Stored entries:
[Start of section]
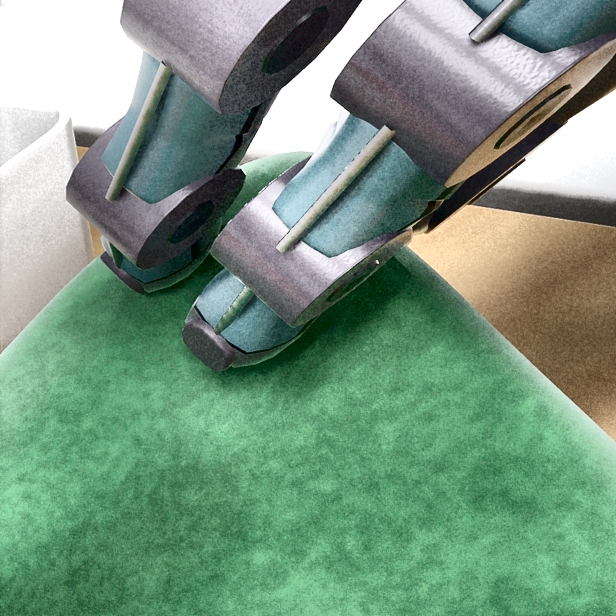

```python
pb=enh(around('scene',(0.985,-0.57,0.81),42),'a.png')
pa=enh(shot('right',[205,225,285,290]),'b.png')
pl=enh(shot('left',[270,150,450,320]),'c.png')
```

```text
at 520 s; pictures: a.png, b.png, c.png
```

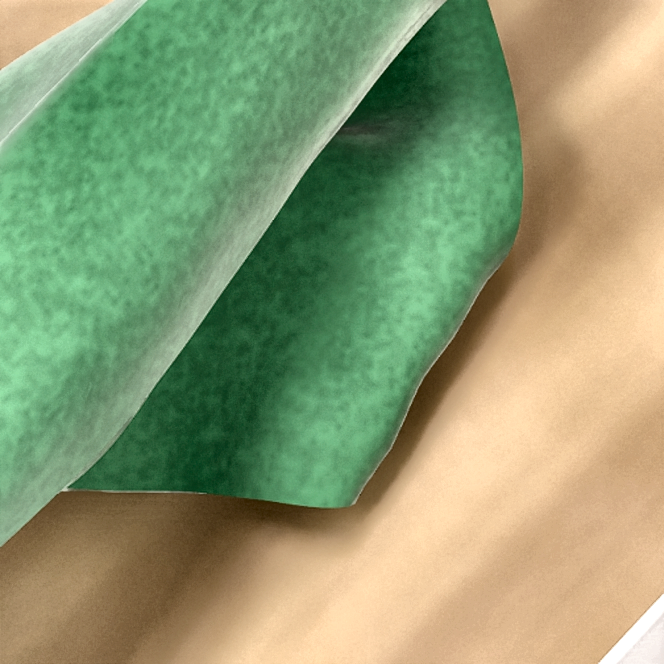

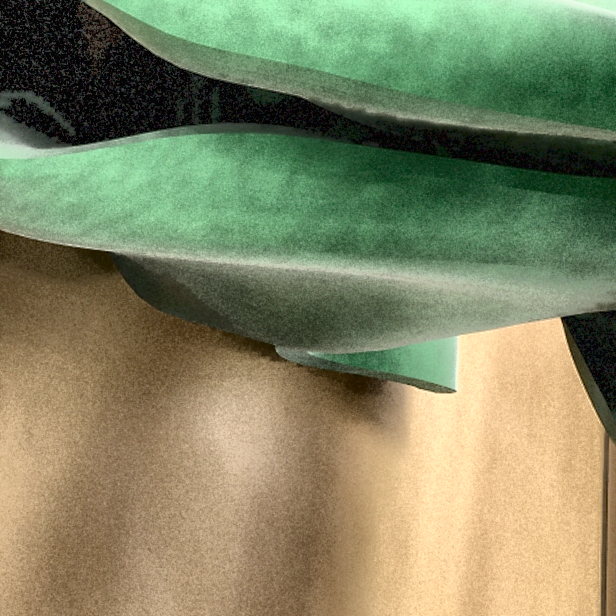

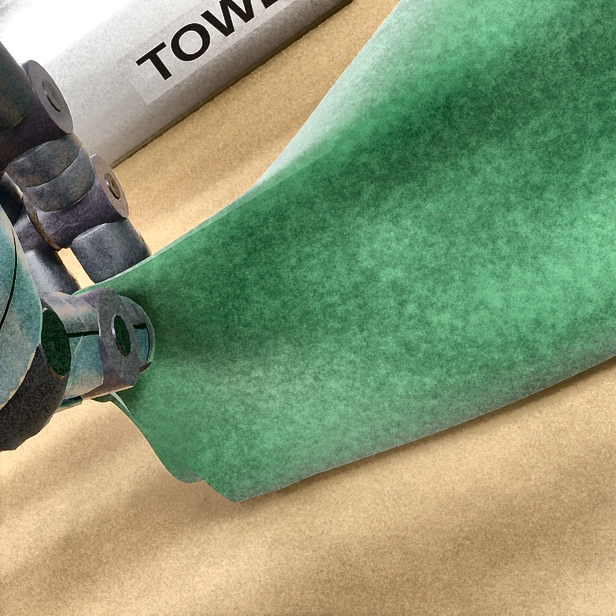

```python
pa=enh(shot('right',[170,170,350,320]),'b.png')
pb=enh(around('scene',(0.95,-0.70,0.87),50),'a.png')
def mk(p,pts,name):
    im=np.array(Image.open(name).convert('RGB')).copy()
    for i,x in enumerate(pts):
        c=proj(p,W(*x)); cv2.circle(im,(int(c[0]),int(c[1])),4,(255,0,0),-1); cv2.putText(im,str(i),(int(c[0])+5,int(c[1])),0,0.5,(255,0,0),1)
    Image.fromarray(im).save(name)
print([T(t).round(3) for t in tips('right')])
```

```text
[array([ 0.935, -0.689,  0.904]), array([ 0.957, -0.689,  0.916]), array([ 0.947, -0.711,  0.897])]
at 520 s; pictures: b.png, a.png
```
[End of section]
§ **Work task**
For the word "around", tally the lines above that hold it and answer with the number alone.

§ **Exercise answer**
2